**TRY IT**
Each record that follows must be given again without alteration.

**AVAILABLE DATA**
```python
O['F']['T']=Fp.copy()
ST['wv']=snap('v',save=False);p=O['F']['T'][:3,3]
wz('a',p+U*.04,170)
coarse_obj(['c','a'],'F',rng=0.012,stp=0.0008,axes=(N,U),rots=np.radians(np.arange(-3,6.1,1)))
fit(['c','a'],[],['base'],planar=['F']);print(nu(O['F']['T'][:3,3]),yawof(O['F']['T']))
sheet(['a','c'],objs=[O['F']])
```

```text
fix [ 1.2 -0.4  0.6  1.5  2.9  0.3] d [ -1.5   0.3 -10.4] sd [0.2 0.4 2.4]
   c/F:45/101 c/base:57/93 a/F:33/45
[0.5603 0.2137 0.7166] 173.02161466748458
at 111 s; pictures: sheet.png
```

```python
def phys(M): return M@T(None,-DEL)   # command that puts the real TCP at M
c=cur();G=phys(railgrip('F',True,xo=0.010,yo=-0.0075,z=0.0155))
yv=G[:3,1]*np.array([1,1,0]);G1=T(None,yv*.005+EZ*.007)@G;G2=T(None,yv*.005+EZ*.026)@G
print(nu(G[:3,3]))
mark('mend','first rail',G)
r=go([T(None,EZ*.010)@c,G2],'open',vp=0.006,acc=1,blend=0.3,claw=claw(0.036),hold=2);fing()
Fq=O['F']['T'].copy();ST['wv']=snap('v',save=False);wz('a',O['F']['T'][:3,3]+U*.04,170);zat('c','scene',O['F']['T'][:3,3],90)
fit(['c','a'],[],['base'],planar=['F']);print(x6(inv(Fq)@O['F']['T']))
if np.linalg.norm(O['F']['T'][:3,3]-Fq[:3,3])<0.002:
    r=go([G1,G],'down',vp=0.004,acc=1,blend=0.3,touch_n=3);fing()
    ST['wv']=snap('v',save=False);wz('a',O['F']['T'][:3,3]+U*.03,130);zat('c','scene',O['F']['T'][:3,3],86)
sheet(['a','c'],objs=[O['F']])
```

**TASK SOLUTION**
```python
O['F']['T']=Fp.copy()
ST['wv']=snap('v',save=False);p=O['F']['T'][:3,3]
wz('a',p+U*.04,170)
coarse_obj(['c','a'],'F',rng=0.012,stp=0.0008,axes=(N,U),rots=np.radians(np.arange(-3,6.1,1)))
fit(['c','a'],[],['base'],planar=['F']);print(nu(O['F']['T'][:3,3]),yawof(O['F']['T']))
sheet(['a','c'],objs=[O['F']])
```

```text
fix [ 1.2 -0.4  0.6  1.5  2.9  0.3] d [ -1.5   0.3 -10.4] sd [0.2 0.4 2.4]
   c/F:45/101 c/base:57/93 a/F:33/45
[0.5603 0.2137 0.7166] 173.02161466748458
at 111 s; pictures: sheet.png
```

```python
def phys(M): return M@T(None,-DEL)   # command that puts the real TCP at M
c=cur();G=phys(railgrip('F',True,xo=0.010,yo=-0.0075,z=0.0155))
yv=G[:3,1]*np.array([1,1,0]);G1=T(None,yv*.005+EZ*.007)@G;G2=T(None,yv*.005+EZ*.026)@G
print(nu(G[:3,3]))
mark('mend','first rail',G)
r=go([T(None,EZ*.010)@c,G2],'open',vp=0.006,acc=1,blend=0.3,claw=claw(0.036),hold=2);fing()
Fq=O['F']['T'].copy();ST['wv']=snap('v',save=False);wz('a',O['F']['T'][:3,3]+U*.04,170);zat('c','scene',O['F']['T'][:3,3],90)
fit(['c','a'],[],['base'],planar=['F']);print(x6(inv(Fq)@O['F']['T']))
if np.linalg.norm(O['F']['T'][:3,3]-Fq[:3,3])<0.002:
    r=go([G1,G],'down',vp=0.004,acc=1,blend=0.3,touch_n=3);fing()
    ST['wv']=snap('v',save=False);wz('a',O['F']['T'][:3,3]+U*.03,130);zat('c','scene',O['F']['T'][:3,3],86)
sheet(['a','c'],objs=[O['F']])
```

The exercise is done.